While bonds have been imitating their stock market peers as inflation continues to rack capital markets, it could present a unique buying opportunity for those who can put up with the volatility. Bonds can undoubtedly still serve as a hedge against a drawdown should the economy see a recession (widely expected between mid-2023 and the start of 2024) amid rising rates.

Sanlam Investments manage a range of bond funds which offer a diverse exposure to the fixed income market. We look at some areas within this offering:
 

Hybrid Capital (HC)

Peter Doherty, head of fixed income at Sanlam Investments (UK), describes the differentiating aspect of the Hybrid Capital Bond Fund in that the Fund is “buying the cheapest house on the best street.” The idea here is that you have a parent company host with a solid balance sheet with typically investment grade (AA, A, BBB) and buying down in the capital structure, i.e., their most subordinated debt, so the risk of default is in fact much lower than people perceive it to be because of the way these instruments are treated by rating agencies, i.e., they get notched down from senior to tier 3 to tier 2, down to tier 1. This reduction in ratings creates a perception that the risk of default increases dramatically, according to Doherty.
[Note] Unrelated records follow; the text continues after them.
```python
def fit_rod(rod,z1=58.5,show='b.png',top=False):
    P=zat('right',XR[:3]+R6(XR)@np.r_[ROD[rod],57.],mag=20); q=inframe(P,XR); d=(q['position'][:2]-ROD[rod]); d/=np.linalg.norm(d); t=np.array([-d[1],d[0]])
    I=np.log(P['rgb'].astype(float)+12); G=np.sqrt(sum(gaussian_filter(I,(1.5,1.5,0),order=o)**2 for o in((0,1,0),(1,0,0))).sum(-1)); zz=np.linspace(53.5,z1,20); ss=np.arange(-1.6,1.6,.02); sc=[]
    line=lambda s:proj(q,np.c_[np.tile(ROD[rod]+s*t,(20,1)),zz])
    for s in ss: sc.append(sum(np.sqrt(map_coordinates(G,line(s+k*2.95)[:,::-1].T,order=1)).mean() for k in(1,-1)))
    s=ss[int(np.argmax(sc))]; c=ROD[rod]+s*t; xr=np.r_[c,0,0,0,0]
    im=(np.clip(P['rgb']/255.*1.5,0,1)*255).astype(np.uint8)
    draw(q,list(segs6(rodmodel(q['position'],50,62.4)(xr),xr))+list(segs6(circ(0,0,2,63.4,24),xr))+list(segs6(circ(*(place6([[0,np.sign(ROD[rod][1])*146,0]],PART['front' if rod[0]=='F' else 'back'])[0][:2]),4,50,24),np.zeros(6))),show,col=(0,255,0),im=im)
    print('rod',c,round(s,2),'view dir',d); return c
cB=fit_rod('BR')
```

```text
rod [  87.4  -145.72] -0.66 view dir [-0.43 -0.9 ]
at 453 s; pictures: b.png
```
Contrary to the perceived risk, he believes that such strong companies would meet their obligations. The alternative to such an approach, Doherty adds, is to buy a higher yielding senior security from a weaker company.

The second part of the HC investment strategy comes from banks and life assurance companies, both having withstood most of the economic turmoil over the past decade and a half. The result for these institutions is that they have cleaned up their balance sheets, regulations have tightened, and they have a lot more capital. As such, it makes them safer than before, thus losing money even less likely.
 

Inflation-linked Bonds

On the government side, the pricing of inflation-linked bonds still shows a small negative real yield over time (i.e., circa real minus 1 or real minus 2) in the G7 markets, which effectively still offers good protection. Should inflation remain within a 6-10 % range, investors should be indexing at that level and getting all the accrual, which is significantly better than nominal bonds, where yields are still hovering between 2-3% in nominal terms. (The real yield is, therefore deeply negative). Although there is a big expectation in markets that inflation will normalise, investors would naturally want to hold inflation-linked bonds if it does not.
 

Corporate Bonds

Without being oblivious to current limits, the big corporates have pricing power and can increase or maintain margins. Hence, exposure to credits with the ability to capture some of the spread makes sense. Regarding Sanlam Investments’ most favoured sector in the Hybrid space, i.e., financials, we have already seen net interest margins having improved for banks’ loan books. Sanlam Investments’ Credit Fund is a long-only corporate bond fund managed by Guillaume Desqueyroux. He looks to keep a defensive strategy whilst structuring the Fund to benefit from market stabilisation. Quoting Desqueroux, “achieving this starts with duration, as shifting duration as short as possible, you effectively limit volatility.” He avers that the second part of the strategy is to look at the company’s capital structure (e.g., banks or insurers) to move away from the most subordinated debt to the more senior debt, offering more protection. The Fund, according to Desqueroux, sits at the entry point of riskier assets (full risk would, of course, mean exposure to equities). Thus, investors have an opportunity to balance risk and reward in the credit spectrum because of the correction we have seen.
 

A cautiously optimistic outlook

Many commentators believe that bonds should continue to deliver the long-term outcomes investors expect from them in a defensive portfolio. For example, in June, bond markets began to warn of a potential recession as short-term yields rose above longer-term bond yields. If these early warnings are correct, as we continue into 2023 and 2024, it could be suitable for fixed-income securities, as they typically perform well in a recessionary environment.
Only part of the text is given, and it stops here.